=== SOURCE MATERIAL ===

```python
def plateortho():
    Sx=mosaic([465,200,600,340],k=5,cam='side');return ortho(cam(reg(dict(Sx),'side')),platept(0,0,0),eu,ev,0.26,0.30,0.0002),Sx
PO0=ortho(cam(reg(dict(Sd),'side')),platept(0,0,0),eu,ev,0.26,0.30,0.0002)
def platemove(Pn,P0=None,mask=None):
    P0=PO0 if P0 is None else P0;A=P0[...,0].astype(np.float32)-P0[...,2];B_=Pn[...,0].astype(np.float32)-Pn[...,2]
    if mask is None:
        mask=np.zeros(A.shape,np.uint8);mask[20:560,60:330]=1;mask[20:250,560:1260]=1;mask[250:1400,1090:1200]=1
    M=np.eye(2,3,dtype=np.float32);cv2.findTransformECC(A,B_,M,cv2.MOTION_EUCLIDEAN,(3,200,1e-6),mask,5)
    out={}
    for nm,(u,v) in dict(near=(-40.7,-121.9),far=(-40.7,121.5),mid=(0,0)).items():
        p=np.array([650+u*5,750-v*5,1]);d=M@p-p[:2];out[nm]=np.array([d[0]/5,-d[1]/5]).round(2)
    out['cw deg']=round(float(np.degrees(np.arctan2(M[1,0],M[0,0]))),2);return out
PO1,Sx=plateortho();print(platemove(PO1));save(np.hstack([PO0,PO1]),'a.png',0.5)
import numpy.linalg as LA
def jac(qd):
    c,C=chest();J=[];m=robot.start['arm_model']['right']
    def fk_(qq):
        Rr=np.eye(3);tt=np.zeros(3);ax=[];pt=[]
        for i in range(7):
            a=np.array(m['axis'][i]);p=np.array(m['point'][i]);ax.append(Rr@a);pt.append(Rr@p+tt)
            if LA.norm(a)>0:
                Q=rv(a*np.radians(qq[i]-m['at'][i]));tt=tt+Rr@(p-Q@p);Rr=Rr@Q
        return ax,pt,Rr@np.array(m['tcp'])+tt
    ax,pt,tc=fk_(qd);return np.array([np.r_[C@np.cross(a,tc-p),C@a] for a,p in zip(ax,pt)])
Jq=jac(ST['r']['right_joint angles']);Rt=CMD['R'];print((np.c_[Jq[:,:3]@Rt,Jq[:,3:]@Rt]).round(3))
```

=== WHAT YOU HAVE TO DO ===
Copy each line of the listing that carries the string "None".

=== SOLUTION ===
def platemove(Pn,P0=None,mask=None):
    P0=PO0 if P0 is None else P0;A=P0[...,0].astype(np.float32)-P0[...,2];B_=Pn[...,0].astype(np.float32)-Pn[...,2]
    if mask is None:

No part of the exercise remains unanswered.